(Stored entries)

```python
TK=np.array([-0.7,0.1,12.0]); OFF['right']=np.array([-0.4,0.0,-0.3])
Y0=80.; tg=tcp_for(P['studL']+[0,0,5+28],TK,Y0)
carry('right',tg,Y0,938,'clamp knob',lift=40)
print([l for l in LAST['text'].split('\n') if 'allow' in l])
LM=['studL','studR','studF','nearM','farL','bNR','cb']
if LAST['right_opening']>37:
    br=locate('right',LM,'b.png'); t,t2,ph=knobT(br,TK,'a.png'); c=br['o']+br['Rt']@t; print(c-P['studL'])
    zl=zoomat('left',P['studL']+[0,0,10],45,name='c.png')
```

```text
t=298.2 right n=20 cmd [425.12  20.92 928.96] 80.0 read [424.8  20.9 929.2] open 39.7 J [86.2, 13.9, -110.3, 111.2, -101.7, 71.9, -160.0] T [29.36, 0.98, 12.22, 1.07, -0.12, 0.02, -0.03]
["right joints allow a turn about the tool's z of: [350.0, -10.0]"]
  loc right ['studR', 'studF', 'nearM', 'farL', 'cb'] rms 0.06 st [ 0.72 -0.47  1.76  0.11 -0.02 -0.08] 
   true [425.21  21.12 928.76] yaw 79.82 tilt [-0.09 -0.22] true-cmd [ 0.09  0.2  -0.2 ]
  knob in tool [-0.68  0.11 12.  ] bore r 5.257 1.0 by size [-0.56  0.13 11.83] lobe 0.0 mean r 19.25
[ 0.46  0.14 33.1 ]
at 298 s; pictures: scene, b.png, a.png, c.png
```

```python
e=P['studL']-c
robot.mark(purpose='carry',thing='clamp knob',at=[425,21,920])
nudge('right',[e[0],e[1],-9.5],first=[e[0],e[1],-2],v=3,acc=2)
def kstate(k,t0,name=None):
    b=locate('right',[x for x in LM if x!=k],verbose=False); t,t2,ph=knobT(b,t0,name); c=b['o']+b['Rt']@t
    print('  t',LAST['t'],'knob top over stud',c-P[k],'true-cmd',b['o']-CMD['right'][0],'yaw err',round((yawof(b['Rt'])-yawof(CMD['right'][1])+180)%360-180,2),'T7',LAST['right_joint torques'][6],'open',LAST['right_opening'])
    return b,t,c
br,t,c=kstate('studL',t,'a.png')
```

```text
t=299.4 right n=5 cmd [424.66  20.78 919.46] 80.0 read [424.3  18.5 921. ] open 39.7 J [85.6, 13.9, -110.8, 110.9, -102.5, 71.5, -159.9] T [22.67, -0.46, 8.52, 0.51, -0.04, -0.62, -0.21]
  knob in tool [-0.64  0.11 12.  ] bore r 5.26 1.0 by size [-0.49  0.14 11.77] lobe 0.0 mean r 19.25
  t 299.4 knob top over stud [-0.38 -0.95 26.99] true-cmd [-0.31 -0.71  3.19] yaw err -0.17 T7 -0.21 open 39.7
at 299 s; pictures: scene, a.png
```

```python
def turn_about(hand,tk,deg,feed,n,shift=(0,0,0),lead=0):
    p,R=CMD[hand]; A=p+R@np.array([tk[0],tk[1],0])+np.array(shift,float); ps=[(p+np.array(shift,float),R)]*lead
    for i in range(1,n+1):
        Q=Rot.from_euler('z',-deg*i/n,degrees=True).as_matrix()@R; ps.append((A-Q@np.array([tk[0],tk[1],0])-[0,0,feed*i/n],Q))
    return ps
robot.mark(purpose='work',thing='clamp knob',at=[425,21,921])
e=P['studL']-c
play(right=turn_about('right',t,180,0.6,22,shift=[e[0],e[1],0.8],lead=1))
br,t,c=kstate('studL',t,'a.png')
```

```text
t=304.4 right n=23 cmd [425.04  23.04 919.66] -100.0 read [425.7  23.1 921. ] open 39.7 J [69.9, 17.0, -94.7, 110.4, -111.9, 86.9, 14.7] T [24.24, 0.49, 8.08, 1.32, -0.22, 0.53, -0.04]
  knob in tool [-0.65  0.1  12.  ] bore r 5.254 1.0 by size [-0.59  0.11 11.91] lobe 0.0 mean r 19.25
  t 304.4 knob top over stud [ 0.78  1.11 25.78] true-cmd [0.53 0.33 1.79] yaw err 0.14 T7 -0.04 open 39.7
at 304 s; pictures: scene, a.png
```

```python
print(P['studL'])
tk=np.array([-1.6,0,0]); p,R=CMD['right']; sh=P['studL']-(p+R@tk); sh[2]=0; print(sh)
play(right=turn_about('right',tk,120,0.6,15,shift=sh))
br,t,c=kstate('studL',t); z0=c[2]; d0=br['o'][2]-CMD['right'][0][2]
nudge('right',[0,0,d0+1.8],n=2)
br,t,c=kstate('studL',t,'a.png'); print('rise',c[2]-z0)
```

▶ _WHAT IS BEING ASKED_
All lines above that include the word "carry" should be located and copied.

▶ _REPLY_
carry('right',tg,Y0,938,'clamp knob',lift=40)
robot.mark(purpose='carry',thing='clamp knob',at=[425,21,920])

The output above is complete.